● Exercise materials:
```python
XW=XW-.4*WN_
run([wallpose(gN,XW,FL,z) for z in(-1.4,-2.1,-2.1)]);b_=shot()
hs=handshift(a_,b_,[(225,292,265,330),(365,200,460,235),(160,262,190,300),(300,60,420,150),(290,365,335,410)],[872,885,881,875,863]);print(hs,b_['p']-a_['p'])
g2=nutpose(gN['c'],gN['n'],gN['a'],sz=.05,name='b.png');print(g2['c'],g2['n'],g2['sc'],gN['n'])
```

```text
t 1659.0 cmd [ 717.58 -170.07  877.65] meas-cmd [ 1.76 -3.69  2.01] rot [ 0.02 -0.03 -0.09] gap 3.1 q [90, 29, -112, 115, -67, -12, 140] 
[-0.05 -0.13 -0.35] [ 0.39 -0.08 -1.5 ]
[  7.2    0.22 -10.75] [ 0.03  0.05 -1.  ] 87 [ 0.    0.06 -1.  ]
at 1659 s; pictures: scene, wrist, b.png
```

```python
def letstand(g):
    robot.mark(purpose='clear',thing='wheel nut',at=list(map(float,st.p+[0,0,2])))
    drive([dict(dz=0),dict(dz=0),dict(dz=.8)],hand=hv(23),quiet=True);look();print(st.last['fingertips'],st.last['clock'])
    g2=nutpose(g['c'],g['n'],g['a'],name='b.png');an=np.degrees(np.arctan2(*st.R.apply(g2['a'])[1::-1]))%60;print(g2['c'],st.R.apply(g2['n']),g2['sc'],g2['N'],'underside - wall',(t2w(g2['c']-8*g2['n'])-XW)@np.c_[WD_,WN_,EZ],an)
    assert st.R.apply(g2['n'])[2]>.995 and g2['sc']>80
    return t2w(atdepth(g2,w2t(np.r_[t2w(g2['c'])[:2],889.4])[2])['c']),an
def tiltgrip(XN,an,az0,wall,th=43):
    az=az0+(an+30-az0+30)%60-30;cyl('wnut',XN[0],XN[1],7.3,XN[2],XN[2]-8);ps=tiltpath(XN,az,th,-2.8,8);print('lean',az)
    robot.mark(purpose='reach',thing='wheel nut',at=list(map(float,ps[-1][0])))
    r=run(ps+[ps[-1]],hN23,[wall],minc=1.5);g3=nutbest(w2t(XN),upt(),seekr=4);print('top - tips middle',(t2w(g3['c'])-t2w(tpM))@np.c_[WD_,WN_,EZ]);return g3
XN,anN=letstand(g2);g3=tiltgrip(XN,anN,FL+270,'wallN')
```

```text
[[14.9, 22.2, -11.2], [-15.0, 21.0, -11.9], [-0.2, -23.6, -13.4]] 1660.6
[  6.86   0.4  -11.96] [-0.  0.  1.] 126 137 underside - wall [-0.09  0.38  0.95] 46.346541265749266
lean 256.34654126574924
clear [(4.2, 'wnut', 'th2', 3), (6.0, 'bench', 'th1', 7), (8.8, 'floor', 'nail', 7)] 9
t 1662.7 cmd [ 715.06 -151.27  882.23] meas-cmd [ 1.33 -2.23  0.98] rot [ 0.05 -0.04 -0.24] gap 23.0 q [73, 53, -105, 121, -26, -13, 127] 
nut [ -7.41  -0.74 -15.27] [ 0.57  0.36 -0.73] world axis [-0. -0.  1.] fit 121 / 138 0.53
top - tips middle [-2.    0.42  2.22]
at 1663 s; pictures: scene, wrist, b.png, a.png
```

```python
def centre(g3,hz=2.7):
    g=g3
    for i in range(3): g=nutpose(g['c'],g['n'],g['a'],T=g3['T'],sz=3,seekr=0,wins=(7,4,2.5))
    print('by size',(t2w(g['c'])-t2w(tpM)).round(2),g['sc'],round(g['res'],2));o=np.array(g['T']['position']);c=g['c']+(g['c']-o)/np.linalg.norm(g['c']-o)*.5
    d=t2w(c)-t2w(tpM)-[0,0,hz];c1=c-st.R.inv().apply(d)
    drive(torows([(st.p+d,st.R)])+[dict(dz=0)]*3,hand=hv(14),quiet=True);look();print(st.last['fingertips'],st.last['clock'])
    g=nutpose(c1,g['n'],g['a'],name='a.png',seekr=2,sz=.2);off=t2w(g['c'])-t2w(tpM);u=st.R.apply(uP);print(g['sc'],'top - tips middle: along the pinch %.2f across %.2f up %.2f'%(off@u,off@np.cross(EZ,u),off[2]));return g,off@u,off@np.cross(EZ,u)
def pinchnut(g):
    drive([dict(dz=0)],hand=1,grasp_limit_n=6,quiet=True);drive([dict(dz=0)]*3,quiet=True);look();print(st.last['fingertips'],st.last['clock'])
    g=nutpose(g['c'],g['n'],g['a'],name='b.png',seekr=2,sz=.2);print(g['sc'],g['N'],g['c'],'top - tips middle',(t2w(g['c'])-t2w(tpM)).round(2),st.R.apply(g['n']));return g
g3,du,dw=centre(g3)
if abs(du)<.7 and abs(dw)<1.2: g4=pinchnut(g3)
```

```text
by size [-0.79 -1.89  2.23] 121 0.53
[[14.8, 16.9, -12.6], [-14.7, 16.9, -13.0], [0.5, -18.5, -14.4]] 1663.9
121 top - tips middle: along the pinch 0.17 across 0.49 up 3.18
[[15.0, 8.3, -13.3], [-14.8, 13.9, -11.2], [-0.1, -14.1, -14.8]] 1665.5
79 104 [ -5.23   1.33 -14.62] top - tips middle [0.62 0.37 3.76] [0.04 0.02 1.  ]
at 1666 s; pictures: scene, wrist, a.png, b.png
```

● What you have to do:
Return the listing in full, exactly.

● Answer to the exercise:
```python
XW=XW-.4*WN_
run([wallpose(gN,XW,FL,z) for z in(-1.4,-2.1,-2.1)]);b_=shot()
hs=handshift(a_,b_,[(225,292,265,330),(365,200,460,235),(160,262,190,300),(300,60,420,150),(290,365,335,410)],[872,885,881,875,863]);print(hs,b_['p']-a_['p'])
g2=nutpose(gN['c'],gN['n'],gN['a'],sz=.05,name='b.png');print(g2['c'],g2['n'],g2['sc'],gN['n'])
```

```text
t 1659.0 cmd [ 717.58 -170.07  877.65] meas-cmd [ 1.76 -3.69  2.01] rot [ 0.02 -0.03 -0.09] gap 3.1 q [90, 29, -112, 115, -67, -12, 140] 
[-0.05 -0.13 -0.35] [ 0.39 -0.08 -1.5 ]
[  7.2    0.22 -10.75] [ 0.03  0.05 -1.  ] 87 [ 0.    0.06 -1.  ]
at 1659 s; pictures: scene, wrist, b.png
```

```python
def letstand(g):
    robot.mark(purpose='clear',thing='wheel nut',at=list(map(float,st.p+[0,0,2])))
    drive([dict(dz=0),dict(dz=0),dict(dz=.8)],hand=hv(23),quiet=True);look();print(st.last['fingertips'],st.last['clock'])
    g2=nutpose(g['c'],g['n'],g['a'],name='b.png');an=np.degrees(np.arctan2(*st.R.apply(g2['a'])[1::-1]))%60;print(g2['c'],st.R.apply(g2['n']),g2['sc'],g2['N'],'underside - wall',(t2w(g2['c']-8*g2['n'])-XW)@np.c_[WD_,WN_,EZ],an)
    assert st.R.apply(g2['n'])[2]>.995 and g2['sc']>80
    return t2w(atdepth(g2,w2t(np.r_[t2w(g2['c'])[:2],889.4])[2])['c']),an
def tiltgrip(XN,an,az0,wall,th=43):
    az=az0+(an+30-az0+30)%60-30;cyl('wnut',XN[0],XN[1],7.3,XN[2],XN[2]-8);ps=tiltpath(XN,az,th,-2.8,8);print('lean',az)
    robot.mark(purpose='reach',thing='wheel nut',at=list(map(float,ps[-1][0])))
    r=run(ps+[ps[-1]],hN23,[wall],minc=1.5);g3=nutbest(w2t(XN),upt(),seekr=4);print('top - tips middle',(t2w(g3['c'])-t2w(tpM))@np.c_[WD_,WN_,EZ]);return g3
XN,anN=letstand(g2);g3=tiltgrip(XN,anN,FL+270,'wallN')
```

```text
[[14.9, 22.2, -11.2], [-15.0, 21.0, -11.9], [-0.2, -23.6, -13.4]] 1660.6
[  6.86   0.4  -11.96] [-0.  0.  1.] 126 137 underside - wall [-0.09  0.38  0.95] 46.346541265749266
lean 256.34654126574924
clear [(4.2, 'wnut', 'th2', 3), (6.0, 'bench', 'th1', 7), (8.8, 'floor', 'nail', 7)] 9
t 1662.7 cmd [ 715.06 -151.27  882.23] meas-cmd [ 1.33 -2.23  0.98] rot [ 0.05 -0.04 -0.24] gap 23.0 q [73, 53, -105, 121, -26, -13, 127] 
nut [ -7.41  -0.74 -15.27] [ 0.57  0.36 -0.73] world axis [-0. -0.  1.] fit 121 / 138 0.53
top - tips middle [-2.    0.42  2.22]
at 1663 s; pictures: scene, wrist, b.png, a.png
```

```python
def centre(g3,hz=2.7):
    g=g3
    for i in range(3): g=nutpose(g['c'],g['n'],g['a'],T=g3['T'],sz=3,seekr=0,wins=(7,4,2.5))
    print('by size',(t2w(g['c'])-t2w(tpM)).round(2),g['sc'],round(g['res'],2));o=np.array(g['T']['position']);c=g['c']+(g['c']-o)/np.linalg.norm(g['c']-o)*.5
    d=t2w(c)-t2w(tpM)-[0,0,hz];c1=c-st.R.inv().apply(d)
    drive(torows([(st.p+d,st.R)])+[dict(dz=0)]*3,hand=hv(14),quiet=True);look();print(st.last['fingertips'],st.last['clock'])
    g=nutpose(c1,g['n'],g['a'],name='a.png',seekr=2,sz=.2);off=t2w(g['c'])-t2w(tpM);u=st.R.apply(uP);print(g['sc'],'top - tips middle: along the pinch %.2f across %.2f up %.2f'%(off@u,off@np.cross(EZ,u),off[2]));return g,off@u,off@np.cross(EZ,u)
def pinchnut(g):
    drive([dict(dz=0)],hand=1,grasp_limit_n=6,quiet=True);drive([dict(dz=0)]*3,quiet=True);look();print(st.last['fingertips'],st.last['clock'])
    g=nutpose(g['c'],g['n'],g['a'],name='b.png',seekr=2,sz=.2);print(g['sc'],g['N'],g['c'],'top - tips middle',(t2w(g['c'])-t2w(tpM)).round(2),st.R.apply(g['n']));return g
g3,du,dw=centre(g3)
if abs(du)<.7 and abs(dw)<1.2: g4=pinchnut(g3)
```

```text
by size [-0.79 -1.89  2.23] 121 0.53
[[14.8, 16.9, -12.6], [-14.7, 16.9, -13.0], [0.5, -18.5, -14.4]] 1663.9
121 top - tips middle: along the pinch 0.17 across 0.49 up 3.18
[[15.0, 8.3, -13.3], [-14.8, 13.9, -11.2], [-0.1, -14.1, -14.8]] 1665.5
79 104 [ -5.23   1.33 -14.62] top - tips middle [0.62 0.37 3.76] [0.04 0.02 1.  ]
at 1666 s; pictures: scene, wrist, a.png, b.png
```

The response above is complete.